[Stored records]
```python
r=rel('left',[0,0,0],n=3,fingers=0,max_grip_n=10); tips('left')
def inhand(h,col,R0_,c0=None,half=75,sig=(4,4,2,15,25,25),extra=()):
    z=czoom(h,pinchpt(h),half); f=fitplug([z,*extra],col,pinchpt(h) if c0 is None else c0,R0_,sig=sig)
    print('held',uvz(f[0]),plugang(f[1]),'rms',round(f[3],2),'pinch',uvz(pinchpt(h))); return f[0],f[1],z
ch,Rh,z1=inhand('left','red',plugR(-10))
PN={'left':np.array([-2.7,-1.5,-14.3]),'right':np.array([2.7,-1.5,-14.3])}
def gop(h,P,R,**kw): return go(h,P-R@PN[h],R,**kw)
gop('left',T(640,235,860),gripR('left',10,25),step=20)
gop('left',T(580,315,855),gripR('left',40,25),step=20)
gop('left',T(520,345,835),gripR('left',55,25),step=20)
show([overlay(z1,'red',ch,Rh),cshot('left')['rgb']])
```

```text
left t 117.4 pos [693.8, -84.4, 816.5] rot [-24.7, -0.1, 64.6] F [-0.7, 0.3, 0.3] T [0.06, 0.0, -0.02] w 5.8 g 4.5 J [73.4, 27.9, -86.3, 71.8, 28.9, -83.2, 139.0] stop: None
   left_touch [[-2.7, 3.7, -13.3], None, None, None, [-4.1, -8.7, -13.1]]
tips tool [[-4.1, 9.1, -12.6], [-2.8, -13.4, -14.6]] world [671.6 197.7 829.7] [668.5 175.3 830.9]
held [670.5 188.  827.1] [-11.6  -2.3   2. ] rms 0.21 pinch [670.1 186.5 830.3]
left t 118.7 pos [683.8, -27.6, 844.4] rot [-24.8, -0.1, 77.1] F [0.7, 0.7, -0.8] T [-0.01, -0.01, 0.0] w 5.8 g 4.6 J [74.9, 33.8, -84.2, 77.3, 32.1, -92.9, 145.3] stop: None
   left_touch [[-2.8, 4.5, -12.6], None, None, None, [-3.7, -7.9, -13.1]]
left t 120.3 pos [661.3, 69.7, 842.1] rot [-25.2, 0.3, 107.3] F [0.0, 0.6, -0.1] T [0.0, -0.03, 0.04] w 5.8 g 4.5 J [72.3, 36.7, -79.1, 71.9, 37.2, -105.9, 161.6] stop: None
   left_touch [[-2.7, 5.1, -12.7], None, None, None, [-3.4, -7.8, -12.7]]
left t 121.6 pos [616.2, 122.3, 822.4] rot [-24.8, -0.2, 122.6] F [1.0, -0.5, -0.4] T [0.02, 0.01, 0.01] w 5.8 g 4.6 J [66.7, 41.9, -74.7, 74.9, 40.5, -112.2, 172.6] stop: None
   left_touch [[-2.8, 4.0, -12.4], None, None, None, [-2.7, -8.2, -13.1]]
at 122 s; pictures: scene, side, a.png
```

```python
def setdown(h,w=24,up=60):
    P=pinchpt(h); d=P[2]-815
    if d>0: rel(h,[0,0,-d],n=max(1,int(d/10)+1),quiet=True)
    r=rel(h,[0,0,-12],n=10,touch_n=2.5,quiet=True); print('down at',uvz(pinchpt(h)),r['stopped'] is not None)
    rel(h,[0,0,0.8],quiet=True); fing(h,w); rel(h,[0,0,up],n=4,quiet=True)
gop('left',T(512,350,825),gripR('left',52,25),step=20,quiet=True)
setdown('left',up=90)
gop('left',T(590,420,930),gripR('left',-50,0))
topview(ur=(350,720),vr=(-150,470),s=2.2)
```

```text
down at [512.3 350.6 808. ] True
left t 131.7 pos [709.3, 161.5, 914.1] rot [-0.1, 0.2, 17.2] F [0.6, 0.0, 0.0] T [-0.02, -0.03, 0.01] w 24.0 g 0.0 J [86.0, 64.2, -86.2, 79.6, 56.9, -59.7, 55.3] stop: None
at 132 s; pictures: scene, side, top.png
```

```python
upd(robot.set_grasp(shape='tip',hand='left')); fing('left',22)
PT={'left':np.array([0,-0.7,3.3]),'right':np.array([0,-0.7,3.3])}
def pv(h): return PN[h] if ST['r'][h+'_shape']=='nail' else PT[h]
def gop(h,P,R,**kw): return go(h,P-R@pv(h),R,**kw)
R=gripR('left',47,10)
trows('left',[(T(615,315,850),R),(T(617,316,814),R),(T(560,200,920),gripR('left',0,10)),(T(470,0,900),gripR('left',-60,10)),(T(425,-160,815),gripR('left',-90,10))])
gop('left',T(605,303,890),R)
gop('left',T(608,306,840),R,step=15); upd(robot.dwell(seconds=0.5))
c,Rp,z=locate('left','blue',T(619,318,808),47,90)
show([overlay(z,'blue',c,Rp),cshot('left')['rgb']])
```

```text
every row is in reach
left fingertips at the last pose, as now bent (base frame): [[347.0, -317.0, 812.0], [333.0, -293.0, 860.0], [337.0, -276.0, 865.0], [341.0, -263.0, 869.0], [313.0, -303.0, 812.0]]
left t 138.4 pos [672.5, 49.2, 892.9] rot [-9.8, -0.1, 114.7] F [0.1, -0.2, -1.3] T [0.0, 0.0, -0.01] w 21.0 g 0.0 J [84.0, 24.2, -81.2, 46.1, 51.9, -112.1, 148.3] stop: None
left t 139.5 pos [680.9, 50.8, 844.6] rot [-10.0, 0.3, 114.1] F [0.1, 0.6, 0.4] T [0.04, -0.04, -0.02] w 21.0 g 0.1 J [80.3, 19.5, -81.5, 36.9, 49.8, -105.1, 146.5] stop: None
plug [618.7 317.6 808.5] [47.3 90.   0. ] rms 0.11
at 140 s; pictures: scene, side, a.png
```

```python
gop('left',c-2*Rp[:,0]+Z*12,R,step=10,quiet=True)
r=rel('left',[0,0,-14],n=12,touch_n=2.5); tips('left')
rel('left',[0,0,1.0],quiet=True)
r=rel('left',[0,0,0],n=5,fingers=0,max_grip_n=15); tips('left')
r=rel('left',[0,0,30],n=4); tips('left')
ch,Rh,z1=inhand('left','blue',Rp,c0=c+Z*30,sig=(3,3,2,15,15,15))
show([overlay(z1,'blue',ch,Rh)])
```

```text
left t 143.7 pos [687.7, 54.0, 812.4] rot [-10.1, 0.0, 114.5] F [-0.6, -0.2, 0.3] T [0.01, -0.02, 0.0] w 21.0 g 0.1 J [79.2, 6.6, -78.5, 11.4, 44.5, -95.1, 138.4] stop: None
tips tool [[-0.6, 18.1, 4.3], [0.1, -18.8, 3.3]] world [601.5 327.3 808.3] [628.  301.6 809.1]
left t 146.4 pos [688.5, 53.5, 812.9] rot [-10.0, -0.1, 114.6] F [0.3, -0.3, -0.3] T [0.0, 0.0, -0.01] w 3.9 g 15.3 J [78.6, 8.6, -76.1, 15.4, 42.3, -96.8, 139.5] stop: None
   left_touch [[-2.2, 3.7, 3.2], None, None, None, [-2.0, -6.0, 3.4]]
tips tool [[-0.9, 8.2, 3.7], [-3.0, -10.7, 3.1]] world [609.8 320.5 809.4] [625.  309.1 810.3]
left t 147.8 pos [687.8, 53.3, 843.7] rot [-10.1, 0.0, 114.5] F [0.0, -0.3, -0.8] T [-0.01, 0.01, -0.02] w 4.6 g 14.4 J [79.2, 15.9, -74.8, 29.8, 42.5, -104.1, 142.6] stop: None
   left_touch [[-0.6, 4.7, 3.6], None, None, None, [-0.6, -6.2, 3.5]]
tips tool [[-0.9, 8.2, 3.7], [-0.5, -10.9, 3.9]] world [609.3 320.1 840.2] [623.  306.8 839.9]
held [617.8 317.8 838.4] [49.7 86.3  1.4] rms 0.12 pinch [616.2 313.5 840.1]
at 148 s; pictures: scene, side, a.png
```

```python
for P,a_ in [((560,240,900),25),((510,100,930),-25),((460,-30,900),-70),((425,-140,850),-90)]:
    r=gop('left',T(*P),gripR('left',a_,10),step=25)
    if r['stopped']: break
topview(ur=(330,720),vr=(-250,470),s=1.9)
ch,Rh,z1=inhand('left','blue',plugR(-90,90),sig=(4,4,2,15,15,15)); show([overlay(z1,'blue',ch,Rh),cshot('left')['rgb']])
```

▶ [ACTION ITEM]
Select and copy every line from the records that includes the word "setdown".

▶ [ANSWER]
def setdown(h,w=24,up=60):
setdown('left',up=90)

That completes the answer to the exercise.